I was first told by my doctor that if I had Scleroderma I had better get my life in order. I had about 5 years left but I am still here, issues have totally slowed down and I hope to be here another 20 or more. Some doctors seem to scare the living daylights out of us for some reason. They also, don't always know much about this disease only possibly worst cases they read about in medical journals. You may carry the marker in your blood and nothing may ever happen. Some times something triggers it to start its attack on you. Limited Crest starts slowly and takes it time progressing. Diffuse is fast and aggressive and isn't as controllable, right off the bat. Do your reading, asking questions and relax if you can. This wasn't a terminal sentence of, you have only 3 months to live. You may have a lifetime. So go out and enjoy it.

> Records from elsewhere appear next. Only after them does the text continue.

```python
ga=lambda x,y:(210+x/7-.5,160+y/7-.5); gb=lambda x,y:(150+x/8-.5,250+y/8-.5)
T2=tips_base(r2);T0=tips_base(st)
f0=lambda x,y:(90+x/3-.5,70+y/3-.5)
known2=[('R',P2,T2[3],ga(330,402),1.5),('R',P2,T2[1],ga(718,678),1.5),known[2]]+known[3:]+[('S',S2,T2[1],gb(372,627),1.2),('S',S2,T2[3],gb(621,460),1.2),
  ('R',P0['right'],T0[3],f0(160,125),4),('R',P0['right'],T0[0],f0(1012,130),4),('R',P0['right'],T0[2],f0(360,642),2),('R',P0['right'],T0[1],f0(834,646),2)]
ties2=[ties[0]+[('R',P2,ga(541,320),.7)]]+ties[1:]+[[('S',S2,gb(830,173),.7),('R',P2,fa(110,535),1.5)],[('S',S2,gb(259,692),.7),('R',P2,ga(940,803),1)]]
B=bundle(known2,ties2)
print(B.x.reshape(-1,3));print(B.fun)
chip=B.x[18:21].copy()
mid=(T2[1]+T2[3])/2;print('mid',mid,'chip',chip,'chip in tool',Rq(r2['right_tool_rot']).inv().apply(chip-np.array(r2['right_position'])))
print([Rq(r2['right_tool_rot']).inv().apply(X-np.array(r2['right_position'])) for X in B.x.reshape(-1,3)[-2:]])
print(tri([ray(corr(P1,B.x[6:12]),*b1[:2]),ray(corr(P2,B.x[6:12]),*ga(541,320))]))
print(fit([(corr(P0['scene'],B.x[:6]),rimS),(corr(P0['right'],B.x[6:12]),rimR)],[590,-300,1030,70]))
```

Some of the tests that are baseline tests are your PFT's, Echo Cardiograms, Endoscopy's if you are having troubles swallowing, or have acid reflux. Colonoscopy if needed or you are having bowel issues. If you don't have any issues then most likely you won't need any tests right away. Doctors usually don't try to treat something that may not ever develop, they just try to help us with each situation that develops along the way. I hope you are starting to relax and understand that you will get through this and you will cope and wonder yourself how you let yourself get so out of control about this. We have all been there to some extreme. Some of us deal with it right away and get on with living others can't get out of the funk as readily. In due time we all figure out how to get on with loving and laughing and getting the most out of this life.

I still have over a half a box of my chocolates. Half full, not almost empty. It is how you choose to think. The best to you and others that are dealing with your new diagnosis'.